In Gone Girl, for example, Nick NEEDS to find out where Amy is. Not only does his freedom depend on it, but the entire country is getting angrier and angrier with him. He’s becoming more and more hated. Finding Amy is the only thing that matters in this moment. That movie has some really strong momentum.

I didn’t get that sense with The Peak of Fear. The reason to go to this mountain – a reality show – felt weak. But I also sensed that Kevin (today’s writer) thought it was weak, because he almost hid the reason we were up here. We hear off-handed conversations about how it’s important to get the ratings up for the show or else Suzanne will lose her job.

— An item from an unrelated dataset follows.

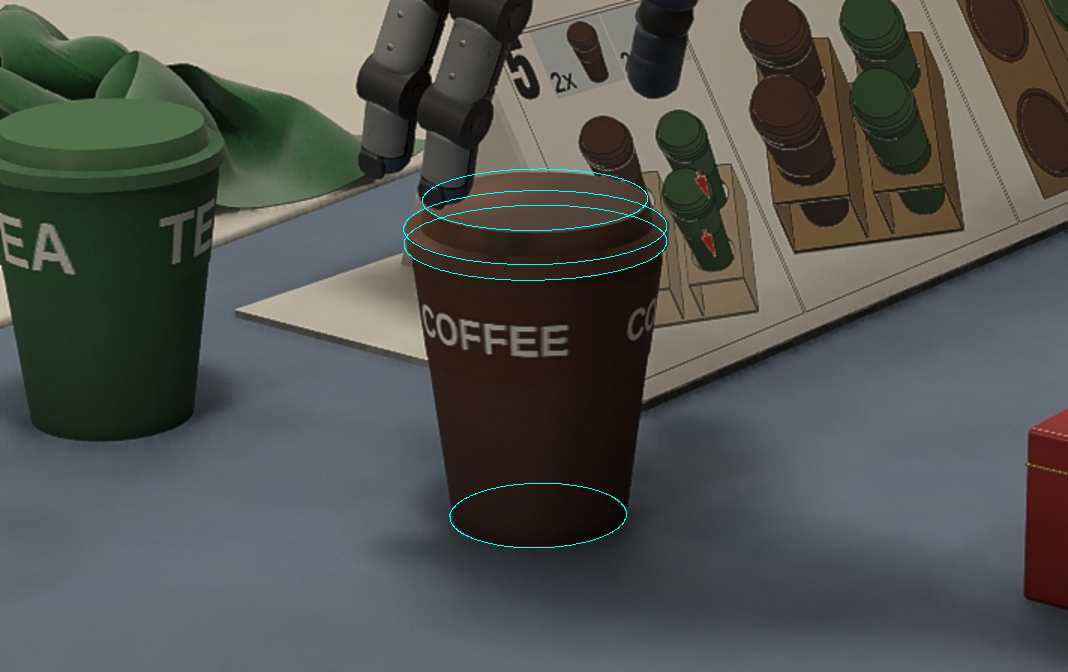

Just saying something doesn’t make it true. We have to EXPERIENCE IT. It’s the old “show don’t tell” rule. We must SEE Suzanne’s life at the channel and feel the weight of her show failing. It’d be like in Gone Girl if there was no media, no investigation, and we met Nick in the midst of his everyday life casually telling someone that his wife had disappeared and he’d like to find her. There’d be no WEIGHT to his situation.

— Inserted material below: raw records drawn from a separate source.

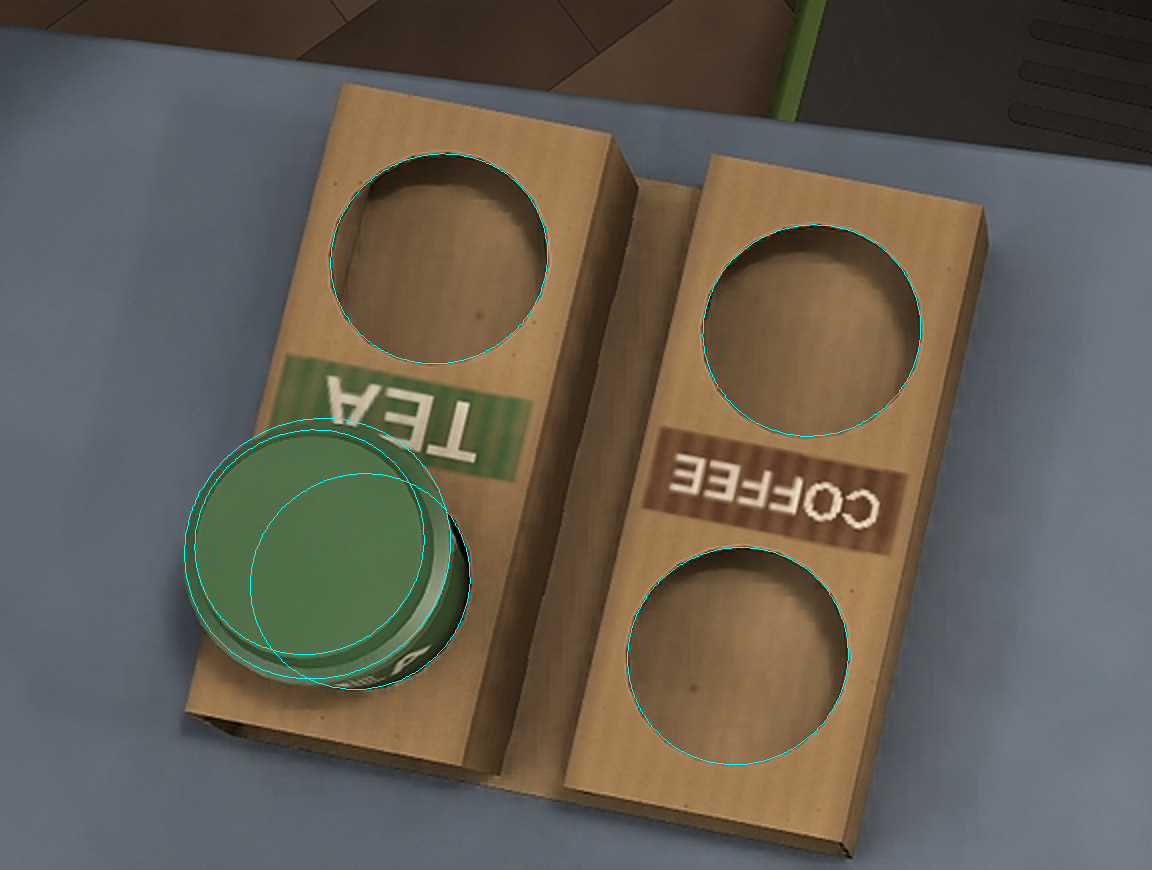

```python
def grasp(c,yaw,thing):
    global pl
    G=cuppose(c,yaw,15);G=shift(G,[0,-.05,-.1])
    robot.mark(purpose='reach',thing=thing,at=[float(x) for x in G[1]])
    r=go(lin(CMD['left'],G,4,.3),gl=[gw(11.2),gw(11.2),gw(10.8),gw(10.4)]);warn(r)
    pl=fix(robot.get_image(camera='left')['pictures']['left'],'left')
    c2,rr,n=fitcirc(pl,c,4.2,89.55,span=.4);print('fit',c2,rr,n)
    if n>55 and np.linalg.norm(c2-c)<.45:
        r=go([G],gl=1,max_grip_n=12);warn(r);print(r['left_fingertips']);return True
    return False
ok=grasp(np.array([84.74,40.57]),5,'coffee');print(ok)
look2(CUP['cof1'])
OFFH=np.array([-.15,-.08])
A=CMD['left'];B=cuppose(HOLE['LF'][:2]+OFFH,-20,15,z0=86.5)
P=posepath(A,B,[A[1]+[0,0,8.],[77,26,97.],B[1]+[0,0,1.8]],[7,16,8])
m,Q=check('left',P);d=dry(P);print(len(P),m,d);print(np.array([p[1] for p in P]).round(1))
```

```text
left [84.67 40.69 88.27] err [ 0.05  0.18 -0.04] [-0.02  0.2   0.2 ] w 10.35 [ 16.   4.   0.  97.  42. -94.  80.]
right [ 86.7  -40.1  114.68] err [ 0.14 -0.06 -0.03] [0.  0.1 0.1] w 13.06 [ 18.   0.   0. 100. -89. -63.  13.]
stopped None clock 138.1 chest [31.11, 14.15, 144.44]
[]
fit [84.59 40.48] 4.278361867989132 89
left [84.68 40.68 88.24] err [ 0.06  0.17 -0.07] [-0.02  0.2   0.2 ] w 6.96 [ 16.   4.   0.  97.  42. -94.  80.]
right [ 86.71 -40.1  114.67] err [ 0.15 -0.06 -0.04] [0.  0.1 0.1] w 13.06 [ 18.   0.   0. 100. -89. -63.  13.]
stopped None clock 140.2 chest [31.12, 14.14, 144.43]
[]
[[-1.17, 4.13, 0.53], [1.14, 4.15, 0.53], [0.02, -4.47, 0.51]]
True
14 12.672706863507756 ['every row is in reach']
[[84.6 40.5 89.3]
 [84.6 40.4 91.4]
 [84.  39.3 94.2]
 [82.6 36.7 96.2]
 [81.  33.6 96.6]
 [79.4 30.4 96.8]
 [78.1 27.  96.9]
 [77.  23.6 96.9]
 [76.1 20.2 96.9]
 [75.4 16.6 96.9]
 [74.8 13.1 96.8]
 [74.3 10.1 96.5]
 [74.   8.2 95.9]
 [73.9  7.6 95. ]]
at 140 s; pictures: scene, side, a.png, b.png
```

Even still, I’m not sure the show angle works. We need an entirely different reason to be up on the mountain. Why not have Suzanne follow in her father’s footsteps? She becomes one of the rescuers? This is her first week on the job, and it just so happens to be during the worst weather in a decade. They get a mysterious call about a family who’s stuck and must go save them. I don’t know, that sounds more natural to me.

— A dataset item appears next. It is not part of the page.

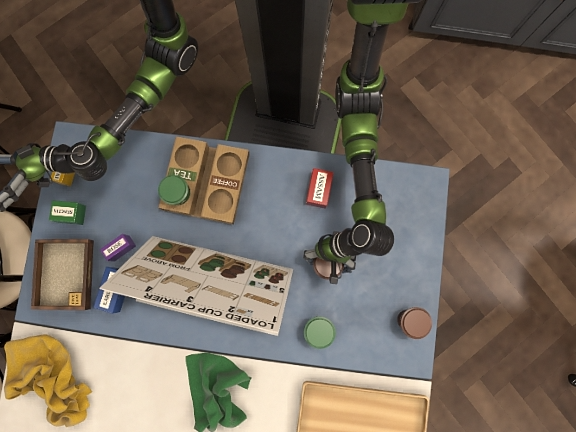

The next problem here is relationships. Your plot should have momentum. Your relationships should have MEANING. There’s gotta be a unique problem inherent in each relationship. You do this so that outside the plot, the reader still has a reason to stick around. They want to figure out what happens in that relationship!

I don’t mean to keep referencing Gone Girl because it’s a different kind of movie, but one of the more interesting relationships in the film is that between Nick and the detective on the case. She goes back and forth on believing Nick, leading to a lot of great subtext in their dialogue and just an overall complicated relationship we want to see the conclusion to. Especially (spoiler) once we find out that Amy’s alive. We can’t wait for that cop to choke down her assumption that Nick is guilty.

There wasn’t a single distinctive relationship here. But worse, there wasn’t even an ATTEMPT to create a distinctive relationship. Why not hone in, for example, on one of the rescuers not wanting Suzanne to be here? There’s an icy distance between the two during this story. Something Suzanne needs to crack.

Or heck, why not introduce a romantic storyline into the mix? One of my favorite characters was Steve, a local in the town that sat at the foot of the mountain. There was clearly some chemistry between him and Suzanne, but then we leave him and don’t see him again until the script is almost over.

Get Steve up there on the mountain with Suzanne! Make him a bit of a mystery box to give the relationship some extra pop. Steve is hiding something too, which fits in well with the theme of this journey, that this mountain has a lot of secrets.

All of this is not to say that The Peak of Fear is bad. It has its moments, my favorite of which was the Billy mannequin stuff. That freaked the hell out of me. Granted, as a child, one of my friends convinced me that all mannequins were from hell and were out to get me, but regardless, Billy the Mannequin was scary as shit.

But yeah, the script needs to improve on those two key fronts – momentum and relationships – if it’s going to make any noise. Kevin seems like a great guy. He’s eager to get feedback for “Peak” and make it better, so do what you do best, guys. Help him out!

[ ] what the hell did I just read?
[x] wasn’t for me
[ ] worth the read
[ ] impressive
[ ] genius

What I learned: Don’t just recite action. Create EXCITEMENT in your action. This line stuck with me: “He loses a grip on the camera which smashes into pieces on the desert floor.” That’s a really boring way to say a camera is destroyed. It should be something more like: “He shifts his body, and in doing so LOSES A GRIP on his camera. He grabs at it, JUGGLES, almost gets a hold of it. But it SLIPS out of his hands. He watches it float towards the desert floor. CRASH. It shatters to pieces.” I might pare that down with a rewrite or two but you get the idea.